Harriet vs. Romy

This spring I’ve been making all the things, but haven’t really blogged anything. Just no time, no energy. But now that I have a weekend of no other obligations than recovering from Friday’s massage*, I figured I’d write down some bra making notes.

At first there was Harriet from Cloth Habit. Even though I’m not a huge fan of underwires, I thought I’d give them a chance. I was kind of thinking that it might be nice to have some kind of structure on a bra for a change, and that this might be a safe way of seeing if it works for me. Spoiler alert: it didn’t. Not the pattern’s fault, just that my ribs and sternum have very little padding on them. I get bruises if I wear my Harriet for a full day.

The making process was pretty smooth: I did a few muslins to get a starting point. And also because when you spend 50€ on a bra kit (kit+shipping+custom fees), you are not going to use it on a bra that might fit. Nope. I mean, even if you skip the elastics, you’ll get a fairly good idea of the fit by just putting together bra lining (front), power mesh (back) and some spare hooks. I tried three different cup-band combinations before I cut into my actual bra fabrics, starting from 28DD and ending up with 30E. I’ve seen similar Harriet fitting paths around the interned, so I’d say that it runs a tad small. I don’t have to pull the measuring tape that tight to get 27″ chest measurement, but 28″ band was definitely too short for me.

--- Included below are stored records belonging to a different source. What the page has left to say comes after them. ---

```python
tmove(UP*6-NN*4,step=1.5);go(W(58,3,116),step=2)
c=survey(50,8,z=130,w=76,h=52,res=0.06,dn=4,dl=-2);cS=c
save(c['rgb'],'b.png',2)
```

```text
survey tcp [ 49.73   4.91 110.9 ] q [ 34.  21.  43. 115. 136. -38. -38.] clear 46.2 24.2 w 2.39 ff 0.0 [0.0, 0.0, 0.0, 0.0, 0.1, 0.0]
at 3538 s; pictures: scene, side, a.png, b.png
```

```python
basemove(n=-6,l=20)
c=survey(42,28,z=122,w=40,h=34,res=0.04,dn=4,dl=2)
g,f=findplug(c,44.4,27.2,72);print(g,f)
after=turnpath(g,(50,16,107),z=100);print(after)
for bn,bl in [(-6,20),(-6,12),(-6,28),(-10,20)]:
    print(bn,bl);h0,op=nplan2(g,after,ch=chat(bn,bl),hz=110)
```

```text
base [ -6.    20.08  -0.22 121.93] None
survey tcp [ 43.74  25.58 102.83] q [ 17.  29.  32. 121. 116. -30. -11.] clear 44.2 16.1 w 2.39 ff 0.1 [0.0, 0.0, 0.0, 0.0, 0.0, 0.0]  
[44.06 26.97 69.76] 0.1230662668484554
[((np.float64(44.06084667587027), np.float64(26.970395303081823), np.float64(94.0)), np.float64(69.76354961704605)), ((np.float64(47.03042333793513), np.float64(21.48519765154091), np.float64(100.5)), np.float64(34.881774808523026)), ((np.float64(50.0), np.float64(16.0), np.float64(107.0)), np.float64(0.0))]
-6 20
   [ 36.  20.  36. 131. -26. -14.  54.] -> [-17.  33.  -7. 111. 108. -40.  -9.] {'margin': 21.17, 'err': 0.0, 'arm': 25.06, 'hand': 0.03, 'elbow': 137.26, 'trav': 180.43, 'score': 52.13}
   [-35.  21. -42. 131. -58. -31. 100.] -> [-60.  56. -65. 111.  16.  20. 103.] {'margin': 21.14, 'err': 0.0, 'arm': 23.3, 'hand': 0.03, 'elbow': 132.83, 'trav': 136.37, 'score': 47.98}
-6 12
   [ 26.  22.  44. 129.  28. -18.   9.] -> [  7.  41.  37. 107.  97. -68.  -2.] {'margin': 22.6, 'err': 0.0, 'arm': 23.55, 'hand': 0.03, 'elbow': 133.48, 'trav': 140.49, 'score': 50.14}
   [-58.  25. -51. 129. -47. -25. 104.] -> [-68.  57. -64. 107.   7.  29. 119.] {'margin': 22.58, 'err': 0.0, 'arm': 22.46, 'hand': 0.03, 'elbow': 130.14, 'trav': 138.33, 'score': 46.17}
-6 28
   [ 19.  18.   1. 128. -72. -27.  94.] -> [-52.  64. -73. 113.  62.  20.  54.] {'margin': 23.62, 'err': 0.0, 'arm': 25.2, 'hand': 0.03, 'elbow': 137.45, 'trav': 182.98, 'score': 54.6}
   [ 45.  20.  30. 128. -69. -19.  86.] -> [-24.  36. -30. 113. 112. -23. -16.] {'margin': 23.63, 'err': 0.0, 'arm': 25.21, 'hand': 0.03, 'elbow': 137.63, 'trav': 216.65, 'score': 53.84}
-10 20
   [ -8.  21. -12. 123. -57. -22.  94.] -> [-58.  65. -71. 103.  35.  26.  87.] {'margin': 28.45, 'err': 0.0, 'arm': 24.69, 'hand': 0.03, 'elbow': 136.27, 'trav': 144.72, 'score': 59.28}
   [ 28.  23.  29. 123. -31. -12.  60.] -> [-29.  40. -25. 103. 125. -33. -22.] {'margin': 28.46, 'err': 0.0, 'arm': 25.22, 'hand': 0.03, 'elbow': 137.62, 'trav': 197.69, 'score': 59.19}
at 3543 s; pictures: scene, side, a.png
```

I’m not going to get too deep into the sewing process because 1) I don’t remeber much about it anymore, and 2) as I recall, it was all quick and easy. What I ended up with was a bra that fits, and if I’d ever make it again I’d merely lower the upper cup piece by 4 mm. The band feels nice and snug, the wires lay smoothly against my chest. The shape is more projected than what I’m used to, but it doesn’t make me feel like my boobs are in wrong place. (Like some padded bras have done in the past.) Only I keep getting bruises, and haven’t been able to wear the bra two days in a row ever, because it hurts. I’ve tried to find out if this could be solved some how, but really, the band isn’t too tight, and it seems to be just the even pressure of wires against bones. So, for now my relationship with underwires is over.

But that just means that I can get back to my beloved bralettes. I had somehow forgotten Ohh Lulu, even though I’ve had some positive experiences in the past. Maybe it was because the bralettes began to look too easy or too flimsy when everyone around me seemed to have moved on to Orange Lingerie or the like -more structured bras I mean. But lately the flimsy things started calling my name again for a couple of reasons: all my old bra(lette)s are slowly dying, but my favorite source of unpadded bras (Monki, that is) has began to add padding to friggin everything. I found an exellent bra from Weekday, but they’ve quit Finland and I can’t keep flying to Sweden for bras. On top of these things I kept seeing Sarah’s freakishly pretty photos on Instagram, and figured that I might need to make stuff with straps everywhere. This naturally led to buying patterns for Romy and Ava.

I’m still waiting for my strappy lingerie notions and laces from around the world, but have managed to do some fitting and one functioning lingerie set! I mean, this is what I love about Ohh Lulu patterns: I don’t need a bra kit with eleventy different elastics to make one piece of clothing. And what I need can be mostly gathered from here. I had a notions kit left from planning to make two Harriets, and I used the leftover lace to muslin Romy:

And that became one freakishly bridal bra muslin with too small cups. I actually measured smaller than XS, but ended up spilling from the cups. Naturally I read only afterwards from Sarah’s tutorial that you pick the closest size, but will need to adjust the cups if you’re beyond D cup. And yep, I had to. For some reason it makes sense in practice even if the sizes refer to full bust measurement. I prefer grading between sizes to adjusting the pattern pieces myself, so my fitted version (pictured far above) is size S cup blended into XS band, and it worked really well. The pattern pieces are nested, so no fiddling with tracing or anything like that. For Ava panties I measured a straight size S, and they fit me out of box.

The set is black stretch velvet and it’s awesome. I mean, horrible to work with, but awesome to wear. I’m not sure how it will work with other clothing because so far I’ve only been prancing around my flat admiring my soft and warm undies (hello neighbours), but it doesn’t seem too bulky. More like normal underwear, and I expected worse. I’ve lined the bra cups with some kind of stretch mesh I found from Eurokangas, mostly to get a neatly finished, non-itchy interior. The peach notions I picked out from the muslin, and then got some FOE from Nappitalo to finish the rest of the edges. I think I can still get another pair of panties from my leftovers.

I have plans for at least two more sets from these patterns, and at least one involves straps everywhere.

*I hadn’t had a massage since December, I was super stiff after having all the flus and the pain level was somewhere around dentist. I drank about two liters of water before going to sleep yesterday, and my back has sore spots all over.